An institution’s laboratory biosafety program represents a partnership between Environmental Health and Safety (EH&S) and the Institutional Biosafety Committee (IBC) with the goal of assuring that research involving biological agents is conducted in a safe and responsible manner, and that these activities are in compliance with external regulations and applicable institutions policies.

Biosafety must address the safe handling and containment of infectious microorganisms and hazardous biological materials. The CDC Biosafety in Microbiological and Biomedical Laboratories (BMBL) has become the code of practice for biosafety.  The principles of containment and risk assessment introduced in 1984 remain steadfast today.

The NIH Guidelines for Research Involving Recombinant or Synthetic Nucleic Acid Molecules (NIH Guidelines) detail safety practices and containment procedures for basic and clinical research involving recombinant or synthetic nucleic acid molecules, including the creation and use of organisms and viruses containing recombinant or synthetic nucleic acid molecules. These Guidelines  apply to all research projects (NIH-funded and non-NIH-funded) that involve recombinant or synthetic nucleic acid molecules and are conducted at or sponsored by an organization that receives NIH support for recombinant or synthetic nucleic acid molecule research.

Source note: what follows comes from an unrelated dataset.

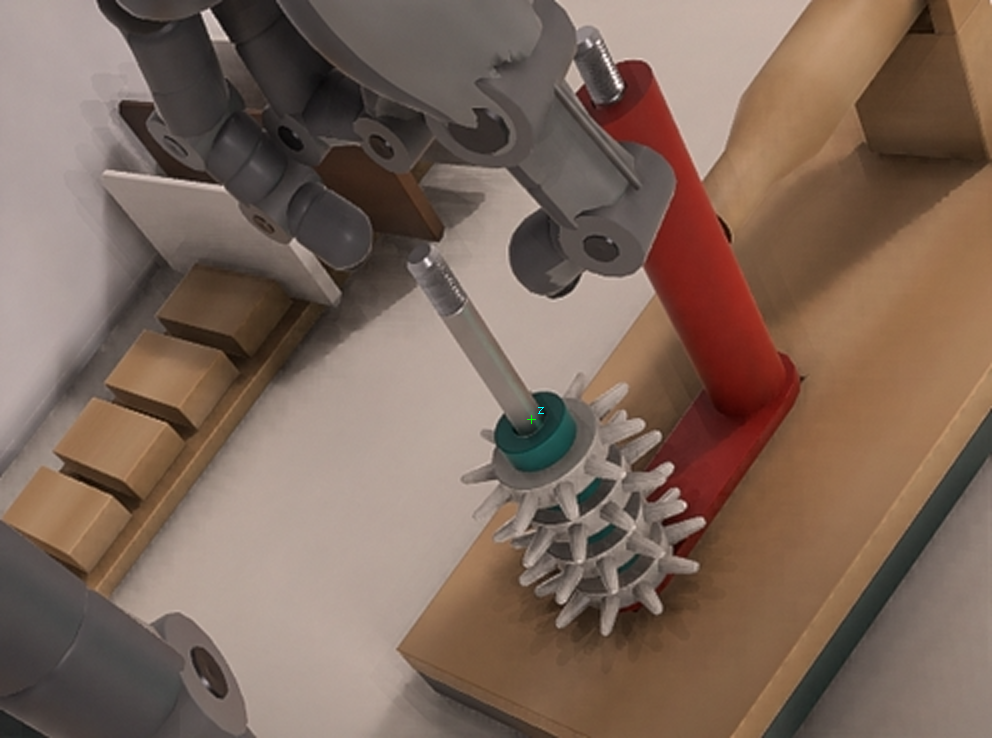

Dartmouth Biosafety Training Presentation May, 2014. You can access the training presentation here: INBRE presentation

Definitions: (per NIH Guidelines)

Recombinant and Synthetic Nucleic Acid Molecules:

In the context of the NIH guidelines, recombinant and synthetic nucleic acids are defined as:

  1. molecules that are; a) constructed by joining nucleic acid molecules and; b) that can replicate in a living cell, i.e., recombinant acids;
  2. nucleic acid molecules that are chemically or by other means synthesized or amplified, including those that are chemically or otherwise modified that can base pair with naturally occurring nucleic acid molecules, i.e., synthetic nucleic acids; or

molecules that result from the replication of those described in (1) or (2) above.

NIH Guidelines

The NIH Guidelines apply to both basic and clinical research studies. Specific guidance for the conduct of human gene transfer studies appears in Appendix M of the NIH Guidelines.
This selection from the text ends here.